Заявление о нарушении
авторских прав
Автор:Твен М., год: 1872
Категории:Роман, Юмор и сатира

Оригинал этого текста в старой орфографии. Ниже предоставлен автоматический перевод текста в новую орфографию. Оригинал можно посмотреть по ссылке: Простодушные у себя дома и за границею. Часть вторая. Простодушные за границею. Глава IV. (старая орфография)



Предыдущая страницаОглавлениеСледующая страница

ГЛАВА IV. 

"Паломники" обживаются. - Жизнь "Паломников" на море. - "Конский" биллиард. - "Синагога". - Школа чистописания. - "Дневник" Джэка. - Клуб "Куэкер-Сити". - Волшебный фонарь. - Бал на палубе. - Потешное судбище. - Шарады. - Торжество. - Протяжная музыка. - Офицер выражает свое мнение.

Мы смело плыли себе еще целую неделю (или даже больше), но ужь без дальнейших столкновений с капитанами.

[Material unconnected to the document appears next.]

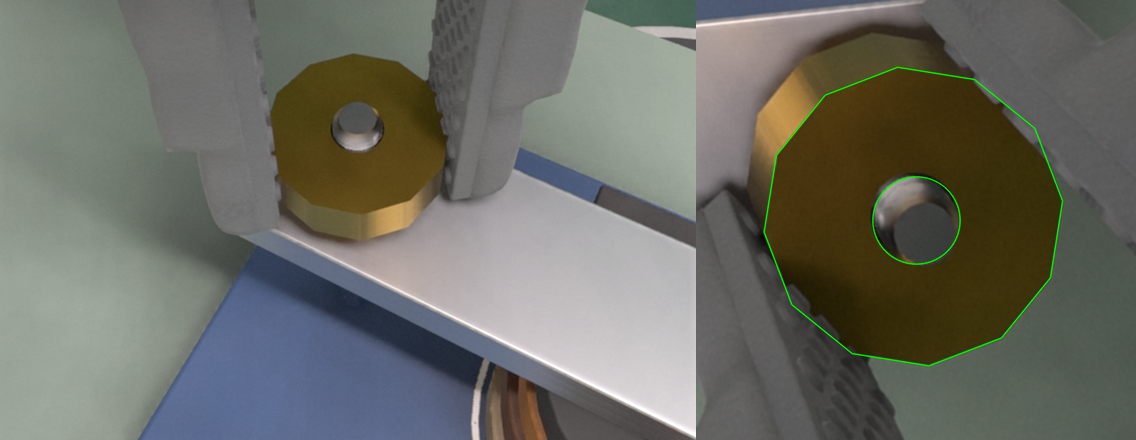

Пассажиры скоро привыкли приспособляться к новым условиям жизни, и жизнь на корабле сделалась почти такою же однообразной, как обыденные казарменные порядки. Я вовсе не хочу сказать, чтобы она была скучна, но в ней слишком повторялось все одно и то же.

Как и всегда во время плавания, пассажиры прежде всего принялись подхватывать морские термины и словечки, признак, что они начали чувствовать себя, как дома. Для этих паломников из Новой Англии, из Южных Штатов и равнин реки Миссисипи "половина седьмого" (по часам) перестала быть "половиною седьмого", она была для них-теперь: "семь стклянок". Восемь, двенадцать и четыре часа назывались "восемь стклянок". Капитан производил измерения долготы не в "девять часов", а в "две стклянки". Они свободно говорили о "задних" и о "передних" каютах, о "штирборте" (то есть правой) и "левой" стороне.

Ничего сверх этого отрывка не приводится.